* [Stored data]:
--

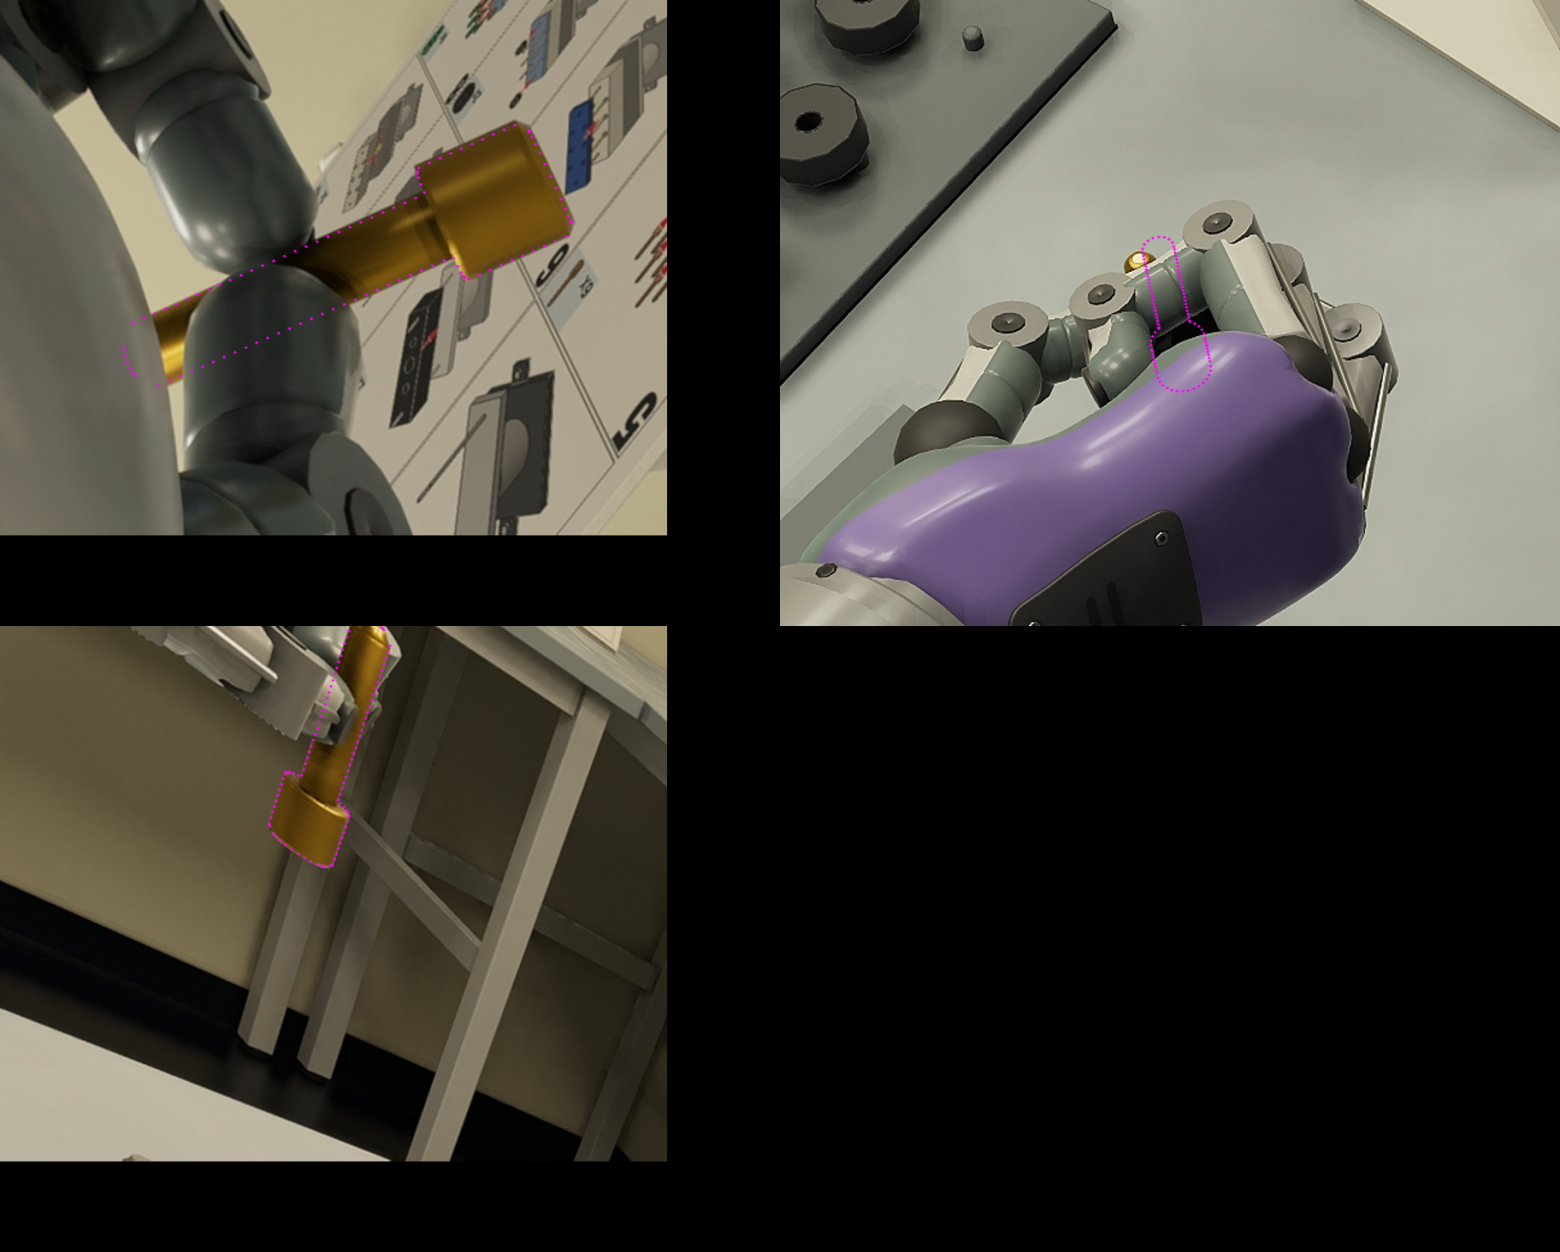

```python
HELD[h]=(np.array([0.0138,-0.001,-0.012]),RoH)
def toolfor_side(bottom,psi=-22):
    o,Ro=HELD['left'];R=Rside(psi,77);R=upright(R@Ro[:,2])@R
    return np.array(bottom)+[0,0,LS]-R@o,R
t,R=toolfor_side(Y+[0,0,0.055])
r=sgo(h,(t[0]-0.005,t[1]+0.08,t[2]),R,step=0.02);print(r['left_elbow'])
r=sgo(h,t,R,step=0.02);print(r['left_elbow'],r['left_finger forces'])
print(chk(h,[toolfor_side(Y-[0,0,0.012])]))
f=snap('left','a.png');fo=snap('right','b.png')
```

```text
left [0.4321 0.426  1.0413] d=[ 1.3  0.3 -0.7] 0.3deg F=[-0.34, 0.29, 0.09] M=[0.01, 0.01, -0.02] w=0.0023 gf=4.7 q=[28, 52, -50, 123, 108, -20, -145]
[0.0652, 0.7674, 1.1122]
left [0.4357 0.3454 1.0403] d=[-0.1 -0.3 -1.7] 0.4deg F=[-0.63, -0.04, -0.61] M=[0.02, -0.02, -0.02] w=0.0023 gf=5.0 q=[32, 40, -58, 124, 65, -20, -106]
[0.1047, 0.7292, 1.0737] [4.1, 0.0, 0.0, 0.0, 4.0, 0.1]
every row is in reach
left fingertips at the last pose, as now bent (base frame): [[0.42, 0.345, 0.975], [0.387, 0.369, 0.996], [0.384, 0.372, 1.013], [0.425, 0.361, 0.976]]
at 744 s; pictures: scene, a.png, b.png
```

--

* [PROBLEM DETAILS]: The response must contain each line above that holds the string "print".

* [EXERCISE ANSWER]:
r=sgo(h,(t[0]-0.005,t[1]+0.08,t[2]),R,step=0.02);print(r['left_elbow'])
r=sgo(h,t,R,step=0.02);print(r['left_elbow'],r['left_finger forces'])
print(chk(h,[toolfor_side(Y-[0,0,0.012])]))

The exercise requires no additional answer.